Jan Hillert has received honoraria for serving on advisory boards for Biogen, Sanofi-Genzyme and Novartis and speaker's fees from Biogen, Novartis, Merck-Serono, Bayer-Schering, Teva and Sanofi-Genzyme. He has served as P.I. for projects, or received unrestricted research support from, BiogenIdec, Merck-Serono, TEVA, Sanofi-Genzyme and Bayer-Schering.His MS research is funded by the Swedish Research Council and the Swedish Brain foundation.
Petra Nilsson has received travel support from Bayer Schering Pharma, Merck Serono, Biogen and Sanofi Genzyme, honoraria for lectures and advisory boards from Merck Serono and Sanofi Genzyme, advisory boards for Novartis and Roche, lectures for Biogen and has received unrestricted grants from Biogen.

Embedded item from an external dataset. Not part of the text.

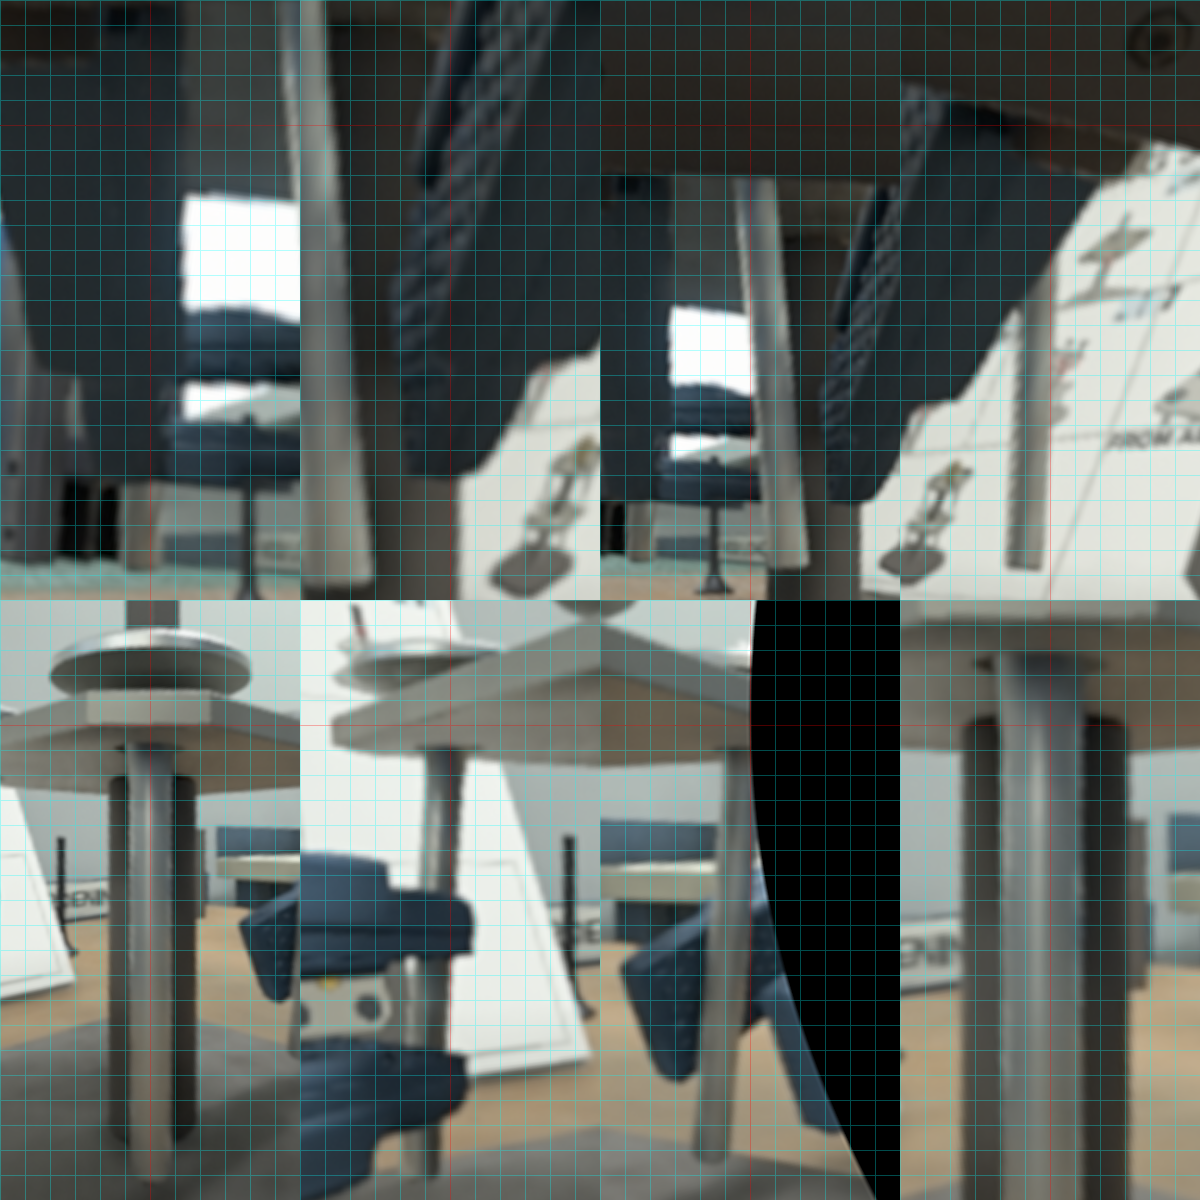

Charlotte Dahle has received unrestricted research grants or honoraria for lectures or advisory boards from Biogen, Novartis, Merck Serono, Teva and Sanofi Genzyme.
Anders Svenningsson has nothing to disclose.
Jan Lycke has received travel support and/or lecture honoraria from Bayer Schering Pharma, Biogen, Novartis, Teva and Sanofi Genzyme; has served on scientific advisory boards for Almirall, Teva, Biogen, Novartis and Sanofi Genzyme; serves on the editorial board of the Acta Neurologica Scandinavica; has received unconditional research grants from Biogen, Novartis and Teva.
Anne-Marie Landtblom has received honoraria from Merck Serono, Teva, Biogen Sanofi Genzyme.
Joachim Burman has received travel support and/or lecture honoraria from Almirall, Biogen, Sanofi Genzyme, Hospira and Merck Serono; has received unconditional research grants from Biogen and Merck Serono.
Fredrik Walentin has received research grants from Biogen and Merck Serono.
Claes Martin has received honoraria for lectures and advisory boards from Merck Serono and Sanofi Genzyme.
Fredrik Piehl has received unrestricted academic research grants from Biogen, Genzyme and Novartis, and travel support and/or compensation for lectures and/or participation in advisory boards from Biogen, Merck Serono, Novartis, Sanofi Genzyme and Teva, which have been exclusively used for the support of research activities.
Tomas Olsson has received unrestricted research grants or honoraria for lectures or advisory boards from Biogen, Novartis, Merck Serono, Teva and Sanofi Genzyme.